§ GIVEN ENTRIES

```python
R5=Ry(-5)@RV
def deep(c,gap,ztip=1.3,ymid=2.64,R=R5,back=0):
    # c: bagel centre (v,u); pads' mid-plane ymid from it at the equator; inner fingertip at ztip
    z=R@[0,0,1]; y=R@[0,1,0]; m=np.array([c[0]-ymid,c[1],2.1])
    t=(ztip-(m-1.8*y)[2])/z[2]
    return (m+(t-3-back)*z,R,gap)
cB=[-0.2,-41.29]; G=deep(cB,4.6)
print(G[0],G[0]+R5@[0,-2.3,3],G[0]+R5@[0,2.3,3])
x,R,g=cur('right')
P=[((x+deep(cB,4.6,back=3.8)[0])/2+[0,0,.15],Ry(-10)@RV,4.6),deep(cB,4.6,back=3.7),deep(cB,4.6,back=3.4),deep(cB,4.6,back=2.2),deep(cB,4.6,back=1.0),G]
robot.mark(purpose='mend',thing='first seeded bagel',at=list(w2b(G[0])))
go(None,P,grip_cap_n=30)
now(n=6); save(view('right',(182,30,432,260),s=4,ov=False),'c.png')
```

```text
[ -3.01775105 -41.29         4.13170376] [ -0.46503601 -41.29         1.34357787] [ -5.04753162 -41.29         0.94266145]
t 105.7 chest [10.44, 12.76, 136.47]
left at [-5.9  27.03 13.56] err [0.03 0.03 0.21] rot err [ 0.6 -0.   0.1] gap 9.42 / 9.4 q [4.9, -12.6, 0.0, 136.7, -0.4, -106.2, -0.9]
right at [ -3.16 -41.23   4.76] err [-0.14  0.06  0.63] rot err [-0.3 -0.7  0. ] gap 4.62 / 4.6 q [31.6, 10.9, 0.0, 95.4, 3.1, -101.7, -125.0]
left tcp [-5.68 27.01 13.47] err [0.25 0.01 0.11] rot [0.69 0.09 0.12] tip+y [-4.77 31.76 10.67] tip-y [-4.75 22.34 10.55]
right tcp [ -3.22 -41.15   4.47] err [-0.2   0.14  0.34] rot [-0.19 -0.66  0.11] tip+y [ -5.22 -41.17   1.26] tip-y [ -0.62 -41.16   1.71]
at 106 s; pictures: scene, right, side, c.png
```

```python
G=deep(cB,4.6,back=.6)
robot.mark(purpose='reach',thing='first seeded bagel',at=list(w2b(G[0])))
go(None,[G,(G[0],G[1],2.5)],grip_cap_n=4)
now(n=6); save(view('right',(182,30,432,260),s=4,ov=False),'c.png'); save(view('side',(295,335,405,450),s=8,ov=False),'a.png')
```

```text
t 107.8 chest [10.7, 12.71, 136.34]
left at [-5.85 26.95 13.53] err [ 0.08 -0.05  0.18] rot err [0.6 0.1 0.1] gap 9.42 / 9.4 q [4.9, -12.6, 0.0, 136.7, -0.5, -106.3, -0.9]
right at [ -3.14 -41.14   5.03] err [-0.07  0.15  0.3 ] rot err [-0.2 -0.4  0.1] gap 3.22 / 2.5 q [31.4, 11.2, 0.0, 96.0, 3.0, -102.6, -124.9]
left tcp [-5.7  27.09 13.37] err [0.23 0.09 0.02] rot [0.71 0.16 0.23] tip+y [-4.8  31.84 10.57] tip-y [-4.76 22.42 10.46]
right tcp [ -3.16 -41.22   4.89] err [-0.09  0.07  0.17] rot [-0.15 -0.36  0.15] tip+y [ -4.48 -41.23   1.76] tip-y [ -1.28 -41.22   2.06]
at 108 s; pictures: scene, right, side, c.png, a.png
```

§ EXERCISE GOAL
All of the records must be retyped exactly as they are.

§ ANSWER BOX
```python
R5=Ry(-5)@RV
def deep(c,gap,ztip=1.3,ymid=2.64,R=R5,back=0):
    # c: bagel centre (v,u); pads' mid-plane ymid from it at the equator; inner fingertip at ztip
    z=R@[0,0,1]; y=R@[0,1,0]; m=np.array([c[0]-ymid,c[1],2.1])
    t=(ztip-(m-1.8*y)[2])/z[2]
    return (m+(t-3-back)*z,R,gap)
cB=[-0.2,-41.29]; G=deep(cB,4.6)
print(G[0],G[0]+R5@[0,-2.3,3],G[0]+R5@[0,2.3,3])
x,R,g=cur('right')
P=[((x+deep(cB,4.6,back=3.8)[0])/2+[0,0,.15],Ry(-10)@RV,4.6),deep(cB,4.6,back=3.7),deep(cB,4.6,back=3.4),deep(cB,4.6,back=2.2),deep(cB,4.6,back=1.0),G]
robot.mark(purpose='mend',thing='first seeded bagel',at=list(w2b(G[0])))
go(None,P,grip_cap_n=30)
now(n=6); save(view('right',(182,30,432,260),s=4,ov=False),'c.png')
```

```text
[ -3.01775105 -41.29         4.13170376] [ -0.46503601 -41.29         1.34357787] [ -5.04753162 -41.29         0.94266145]
t 105.7 chest [10.44, 12.76, 136.47]
left at [-5.9  27.03 13.56] err [0.03 0.03 0.21] rot err [ 0.6 -0.   0.1] gap 9.42 / 9.4 q [4.9, -12.6, 0.0, 136.7, -0.4, -106.2, -0.9]
right at [ -3.16 -41.23   4.76] err [-0.14  0.06  0.63] rot err [-0.3 -0.7  0. ] gap 4.62 / 4.6 q [31.6, 10.9, 0.0, 95.4, 3.1, -101.7, -125.0]
left tcp [-5.68 27.01 13.47] err [0.25 0.01 0.11] rot [0.69 0.09 0.12] tip+y [-4.77 31.76 10.67] tip-y [-4.75 22.34 10.55]
right tcp [ -3.22 -41.15   4.47] err [-0.2   0.14  0.34] rot [-0.19 -0.66  0.11] tip+y [ -5.22 -41.17   1.26] tip-y [ -0.62 -41.16   1.71]
at 106 s; pictures: scene, right, side, c.png
```

```python
G=deep(cB,4.6,back=.6)
robot.mark(purpose='reach',thing='first seeded bagel',at=list(w2b(G[0])))
go(None,[G,(G[0],G[1],2.5)],grip_cap_n=4)
now(n=6); save(view('right',(182,30,432,260),s=4,ov=False),'c.png'); save(view('side',(295,335,405,450),s=8,ov=False),'a.png')
```

```text
t 107.8 chest [10.7, 12.71, 136.34]
left at [-5.85 26.95 13.53] err [ 0.08 -0.05  0.18] rot err [0.6 0.1 0.1] gap 9.42 / 9.4 q [4.9, -12.6, 0.0, 136.7, -0.5, -106.3, -0.9]
right at [ -3.14 -41.14   5.03] err [-0.07  0.15  0.3 ] rot err [-0.2 -0.4  0.1] gap 3.22 / 2.5 q [31.4, 11.2, 0.0, 96.0, 3.0, -102.6, -124.9]
left tcp [-5.7  27.09 13.37] err [0.23 0.09 0.02] rot [0.71 0.16 0.23] tip+y [-4.8  31.84 10.57] tip-y [-4.76 22.42 10.46]
right tcp [ -3.16 -41.22   4.89] err [-0.09  0.07  0.17] rot [-0.15 -0.36  0.15] tip+y [ -4.48 -41.23   1.76] tip-y [ -1.28 -41.22   2.06]
at 108 s; pictures: scene, right, side, c.png, a.png
```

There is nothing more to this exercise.